Erreur en chirurgie neurologique : recours et indemnisation
Erreur en chirurgie neurologique : lésion nerveuse, paralysie post-opératoire, hernie discale mal opérée. Vos droits et recours pour obtenir une indemnisation complète.
La neurochirurgie est l'une des spécialités chirurgicales les plus délicates, intervenant sur le cerveau, la moelle épinière et les nerfs périphériques. La proximité des structures nerveuses essentielles rend chaque geste critique. Une erreur technique, un défaut de planification opératoire ou un retard de prise en charge peuvent entraîner des séquelles neurologiques irréversibles : paralysie, troubles sensitifs, atteintes cognitives. Les victimes de ces erreurs ont droit à une indemnisation à la hauteur de leur préjudice.
Les erreurs en chirurgie du rachis
La chirurgie du rachis constitue l'activité la plus courante de la neurochirurgie et la source principale de contentieux dans cette spécialité. L'opération de la hernie discale lombaire, intervention parmi les plus pratiquées, expose à des risques de complications fautives. L'erreur de niveau opératoire, consistant à opérer un disque intervertébral différent de celui qui est pathologique, est une faute inexcusable qui doit être prévenue par un repérage radiologique peropératoire systématique. La lésion d'une racine nerveuse lors de la dissection, entraînant un déficit moteur ou sensitif dans le territoire correspondant, peut résulter d'une technique chirurgicale insuffisamment prudente. La récidive de hernie discale, bien que possible sans faute, peut être mise en relation avec une discectomie initiale incomplète. La chirurgie de la sténose canalaire lombaire expose à des risques de lésion durale avec fuite de liquide céphalorachidien, d'instabilité rachidienne secondaire si la décompression est trop agressive et de fibrose péridurale cicatricielle. L'arthrodèse rachidienne, comportant la mise en place de vis pédiculaires et de cages intersomatiques, doit respecter des critères de positionnement stricts. Un mauvais positionnement de vis pédiculaire, pénétrant dans le canal rachidien ou dans un foramen, peut provoquer une lésion nerveuse ou vasculaire. Le contrôle peropératoire par neuromonitoring ou par imagerie est recommandé pour minimiser ce risque.
Les erreurs en chirurgie cérébrale
La chirurgie cérébrale, qu'il s'agisse de l'exérèse de tumeurs, de l'évacuation d'hématomes ou du traitement de malformations vasculaires, comporte des risques neurologiques inhérents liés à la proximité des zones fonctionnelles cérébrales. Les erreurs chirurgicales en neurochirurgie crânienne peuvent avoir des conséquences dévastatrices. L'exérèse d'une tumeur cérébrale doit trouver un équilibre entre la radicalité de la résection et la préservation des fonctions neurologiques.
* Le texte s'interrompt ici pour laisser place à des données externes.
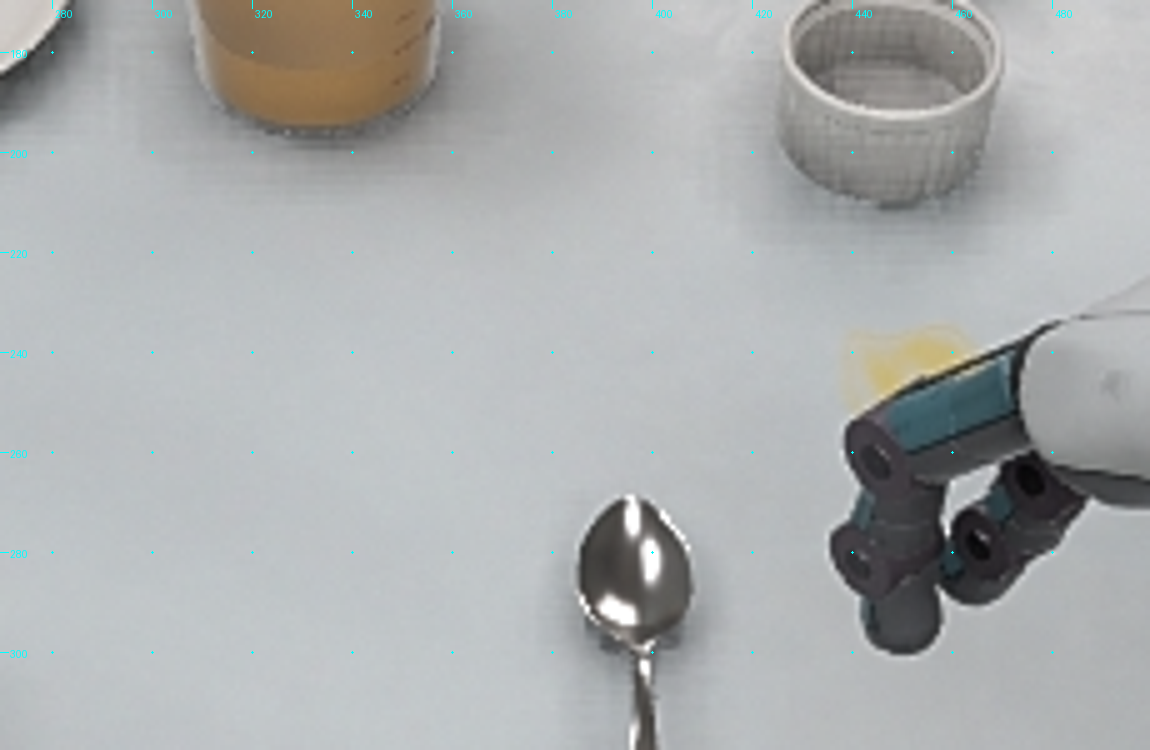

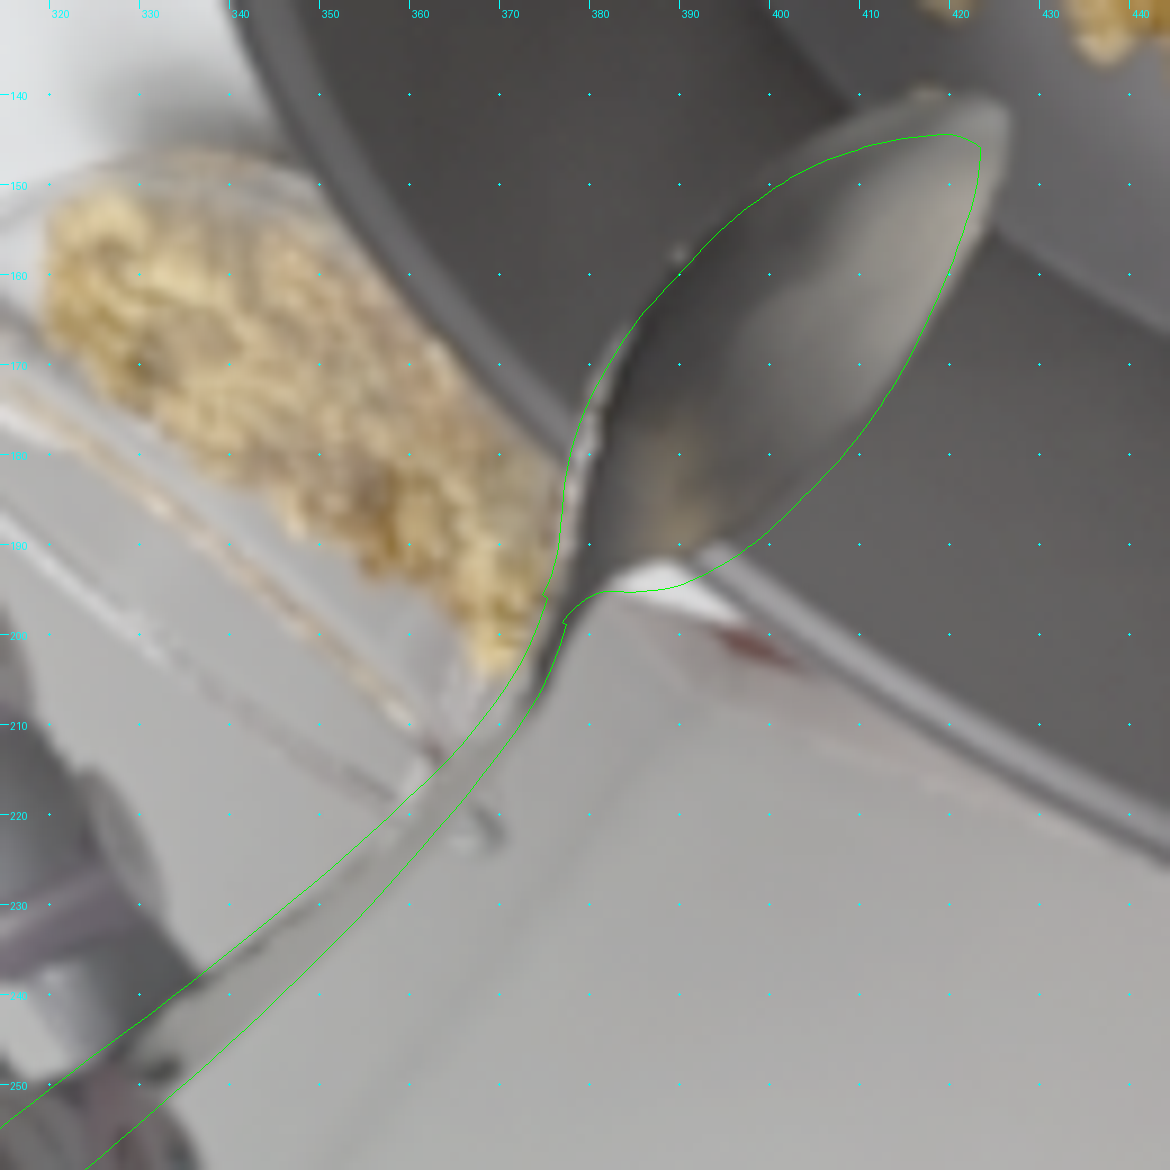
L'atteinte des zones éloquentes (aire motrice, aire du langage, aire visuelle) lors de l'exérèse entraîne des déficits neurologiques graves : hémiplégie, aphasie, hémianopsie. Si un certain risque de séquelles est inhérent à cette chirurgie, la faute peut être caractérisée par le dépassement des limites de résection raisonnables, l'absence de recours aux techniques de cartographie cérébrale peropératoire recommandées ou le défaut d'information du patient sur les risques neurologiques spécifiques. L'évacuation des hématomes sous-duraux et extraduraux constitue une urgence neurochirurgicale dont le retard de prise en charge est fréquemment source de contentieux. L'hématome extradural post-traumatique présente une fenêtre de traitement étroite : le retard d'intervention au-delà de deux heures après la détérioration neurologique aggrave dramatiquement le pronostic. La surveillance postopératoire en neurochirurgie doit être continue et rigoureuse pour détecter toute complication hémorragique ou œdémateuse.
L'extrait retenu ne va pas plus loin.